The movement for gay and lesbian rights was largely an urban based movement and centered around cities such as New York and San Francisco. For Jack and Ennis, that movement and those sorts of people might as well have been on another planet. Though it seems that the movie is a hit with prospective tourists elsewhere on the planet earth. A representative of the Wyoming Travel and Tourism Division says many people in other countries are expressing interest in visiting Wyoming because of the film:

“It's gotten rave reviews from the international community,” she said. “I don't know if they're more tolerant or something, but they're viewing it as a great Western movie.”

This is a good point. The film takes the ‘western’ as the stock statement of all the virtues of European settlement of patriarchal farm families and the tough heterosexual male stereotype, and turns it on its head. Although things have improved for gays and lesbians in the rural states, it is worth noting that the movement to ban “gay marriages” and anti-gay initiatives still largely come from the South and rural states. These places still have a long way to go before gays and lesbians feel safe in this environment. One reaction from a Wyoming woman playwright who had “never encountered a gay cowboy” was: 

“Don't try and take what we had, which was wonderful -- the cowboys that settled the state and made it what it was -- don't ruin that image... There's nothing better than plain old cowboys and the plain old history without embellishing it to suit everyone."

The film is very believable. You can well imagine the dilemma facing two men who met and felt this way about each other. They clearly wanted to be together but couldn’t due to the attitudes in the ‘western’ farming community.

Ang Lee has made an intensely political movie which when you look below the surface has some interesting class elements as well.

These two men are both poor working class cowboys, who didn’t have a dime to spare. Jack marries into money (his father in law owns a farm machinery business) but is still trapped. He is in a stronger position to break his connections but the money aside, he still has to contend with society’s attitudes. Ennis, meanwhile continues to struggle from one ranch-hand job to another and certainly has very little economic independence. If these two men had been wealthy enough, they probably could have ridden the storm and maintained a relationship. They may still have had a lead a double life but it would have been easier for them.

In taking on the subject of two working class cowboys who love each other but who can’t maintain their relationship, Lee has made a bold statement about how society could deny love to two such people purely on the basis that they were the same sex.

But if its not a simple love story, does that mean that Hollywood is redeeming its shameful past in dealing with gay issues? Actors such as Rock Hudson and Anthony Perkins both went to enormous lengths to hide the fact they were gay as did many others. Not just in failing to present them objectively in movies but also in it’s black-listing of actors who were left wing and gay (such as Will Gear). If there was anything McCarthy hated more than communists it was pinko-communists.
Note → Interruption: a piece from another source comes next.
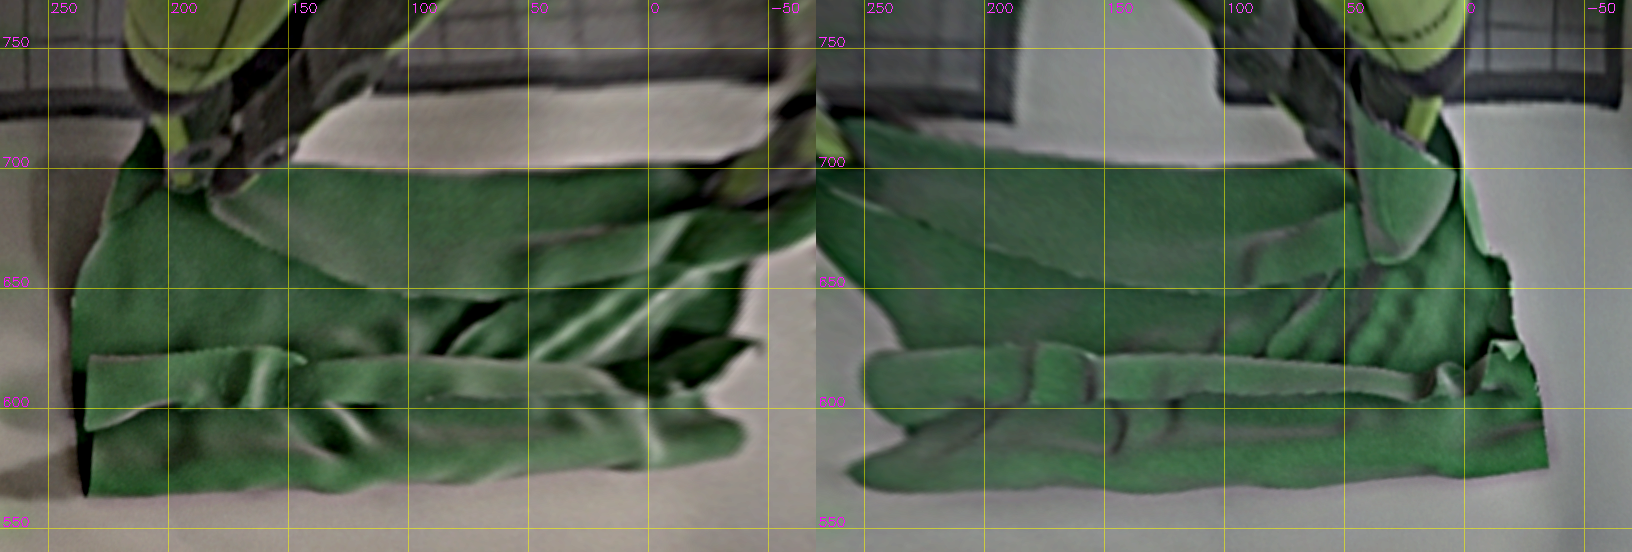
What is the state of play today? Michael Bronski writing in Zmag thinks that gay films have yet to make a serious breakthrough to the mainstream:

“Nearly a decade ago it looked as though we were about to enter a Renaissance of gay and lesbian filmmaking. Unable to have access to mainstream movie making, independent filmmakers, writers, and producers began turning out a remarkable body of work. Todd Haynes’s brilliant The Karen Carpenter Story and Poison that moved a gay sensibility to new levels of cultural critique and intelligence, were revelations as was Tom Kalin’s queer re-telling of the Leopold and Loeb story in Swoon. Rose Troche’s Go Fish and Isaac Julian’s Looking for Langston broke new territory and Jennie Livingston’s Paris is Burning expanded the parameters of what a queer documentary might do.
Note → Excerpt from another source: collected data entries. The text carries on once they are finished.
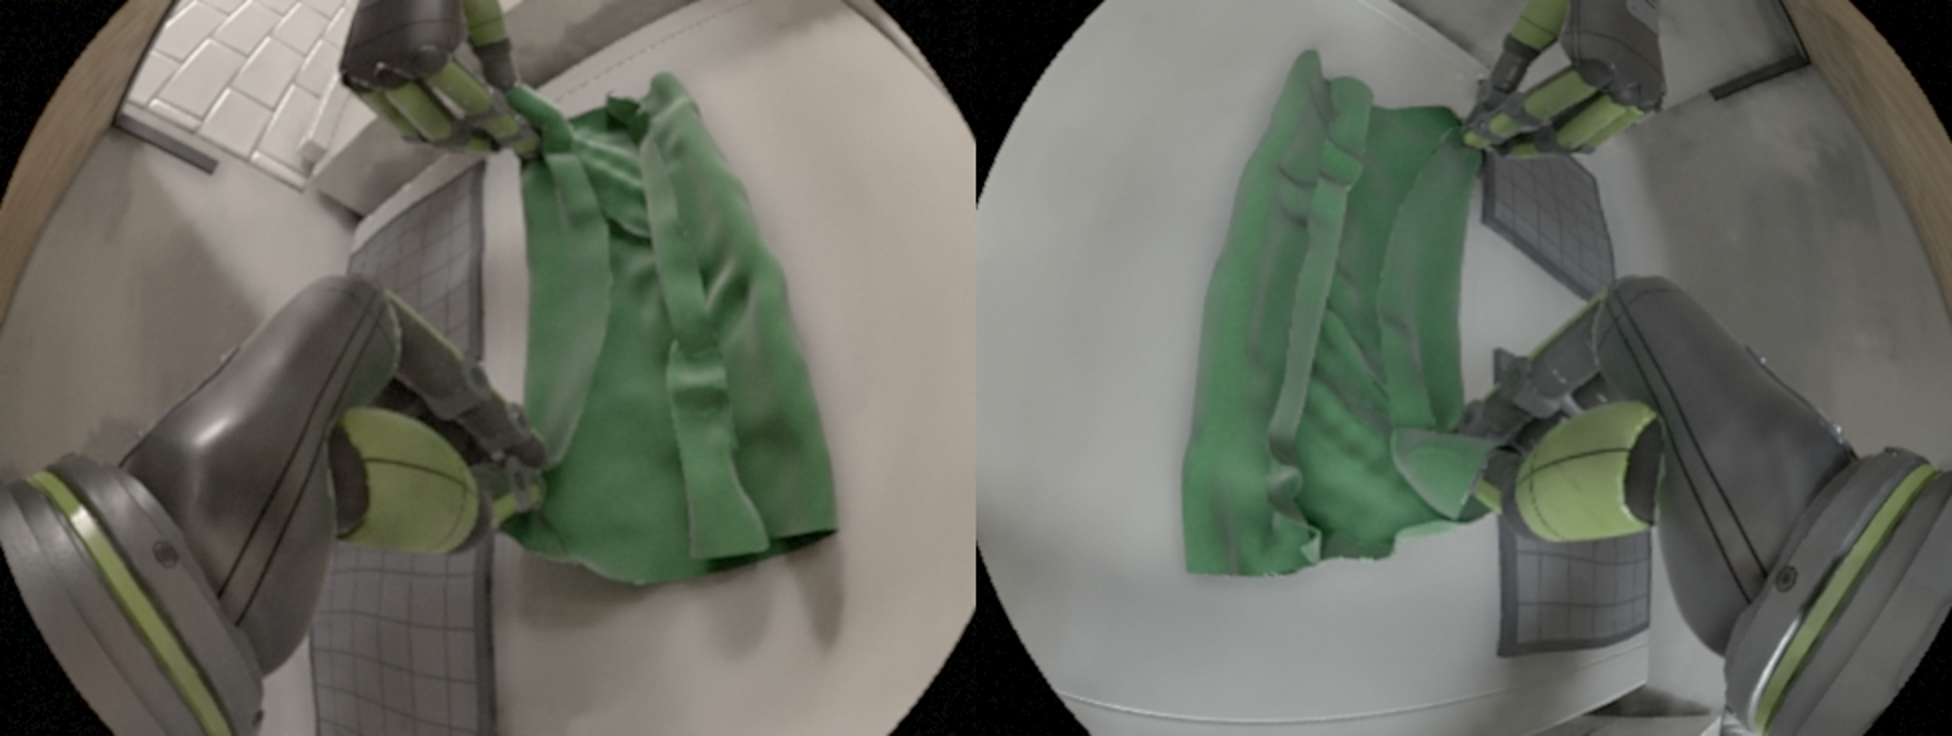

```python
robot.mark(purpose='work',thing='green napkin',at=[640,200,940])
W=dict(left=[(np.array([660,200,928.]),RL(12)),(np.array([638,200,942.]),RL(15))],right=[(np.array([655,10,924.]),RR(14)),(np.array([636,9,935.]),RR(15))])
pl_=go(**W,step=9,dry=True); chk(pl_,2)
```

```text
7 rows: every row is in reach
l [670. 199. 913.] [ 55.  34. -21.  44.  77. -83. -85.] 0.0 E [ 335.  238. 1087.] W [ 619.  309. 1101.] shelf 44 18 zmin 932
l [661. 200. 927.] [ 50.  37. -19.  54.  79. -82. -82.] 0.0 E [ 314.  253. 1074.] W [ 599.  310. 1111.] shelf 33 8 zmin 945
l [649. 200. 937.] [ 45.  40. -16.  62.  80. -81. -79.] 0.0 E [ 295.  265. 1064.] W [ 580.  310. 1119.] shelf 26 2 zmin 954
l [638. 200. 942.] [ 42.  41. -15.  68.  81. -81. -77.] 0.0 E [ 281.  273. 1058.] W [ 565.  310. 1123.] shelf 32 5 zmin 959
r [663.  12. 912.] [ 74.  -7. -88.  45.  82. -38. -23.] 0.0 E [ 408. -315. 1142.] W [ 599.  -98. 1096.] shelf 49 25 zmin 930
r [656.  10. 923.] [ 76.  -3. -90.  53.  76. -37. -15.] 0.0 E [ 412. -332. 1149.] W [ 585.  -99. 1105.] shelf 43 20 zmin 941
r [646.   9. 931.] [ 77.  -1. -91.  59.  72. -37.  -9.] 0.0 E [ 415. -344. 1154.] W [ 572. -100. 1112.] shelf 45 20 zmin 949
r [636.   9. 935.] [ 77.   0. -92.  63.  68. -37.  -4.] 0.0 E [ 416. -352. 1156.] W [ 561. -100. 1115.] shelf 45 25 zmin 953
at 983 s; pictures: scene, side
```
But since then it has been down hill; particularly in the past three years. The enormous possibilities opened by the success of independent queer cinema have become a dumping ground for third-rate and unimaginative comedies and feel-good movies. In 1997 we had Kiss Me Guido, I Never Met Picasso, Love and Death on Long Island, and I Think I Do followed the next year by Billy’s Hollywood Screen Kiss, Late Bloomers, Leather Jacket Love Story, and (slightly better) The Opposite of Sex. Not that there weren’t some fine films as well—Cheryl Dunye’s Watermelon Woman was imperfect, but ambitious; John Greyson’s Lilies was a triumph of style and intelligence; Lisa Cholodenka’s sharp and pungent High Art and Bill Condon’s Gods and Monsters were about as perfect as movies get.

While it was nice to see homos in mainstream Hollywood movies, films like The Object of My Affection, In and Out, and My Best Friend’s Wedding, they lacked edge, intelligence, and any semblance of queer wit. Of course, mainstream films also presented us with the most stereotypical of gay “types”—Bruce Willis’s gay victim in The Jackal, Kevin Spacey’s wealthy queen in Midnight in the Garden of Good and Evil, Lauren Joey’s least-believable lesbian in Chasing Amy, and Ian McKellen’s repressed gay Nazi war criminal in Apt Pupil. While Edge of 17 had a few bright moments, it felt like a 20-minute short that had been blown out of proportion.

The British Get Real was sweet, but came nowhere close to the perceptiveness and potency of 1997’s Beautiful Thing. Relax...It’s Just Sex had some interesting moments, including a plot twist that dealt with sexualized murderous rage that followed a queer-bashing, but the film had no consistent center. Trick, with its cute boys, pre-packaged ghetto humor and edgy-but-sentimental sex was homogenized, formulaic, and empty. Beefcake, a faux documentary about Bob Mizer and Physique Pictorial, had flashes of humor, but ultimately had little point. Even Rose Troche, whose Go Fish showed so much promise, failed with Bedrooms and Hallways, a light, sprightly look at love, friendships, and sex in London that never rose above standard sit-com quality. The Canadian Better Than Chocolate offered little more than a lesbian version of its gay male independent counterparts, with pretty girls, the prerequisite political stances, and a happy ending that made no thematic or organic sense.”


Hollywood has never been known for campaigning for minority rights. It’s following the money. So does that mean that the huge popularity of Brokeback Mountain signals the ‘breakthrough’? Marxists, would gloss this ‘popularity’ to mean that as the traditional standards of the ‘western’ crumble under the impact of globalisation, there is more money in cropping the multi-millioned film audience and world adventure tourism than in the family plot. The economic interests of small town petty capitalism are blown away by large-scale capitalist agriculture, wage labour replaces family labour, WalMart replaces the local store, and gays become part of the production line. When there is a profit to be made gays are no longer pariahs but ‘pretty men’.

As for the Hollywood machine and all the talk about Oscars, the film richly deserves them, not just for the fine acting and great script but for the breath-taking photography as well. If, as widely tipped, it does get Oscars and walk away with the Best film award, it will unfortunately be more because of a gilt-trip by members of the Academy than because of the artistic merit of the film.

Regardless of the motives, it will be a good day at the Oscars if this film gets the recognition it deserves for being such a fine and well-crafted film. Not just because it is a fine film but because such a movie in the mainstream will maybe give some of those homophobes (of whom there are still plenty) something to think about. But more important than this, is my hope that the movie reaches out and touches the people who need it most. Somewhere in Wyoming (or maybe even rural New Zealand) there is a 16 year old boy or girl who when they see this movie will get some positive affirmation from it and realize that is ok to be gay and that it is better to be with the person you love than to spend your whole life leading a lie.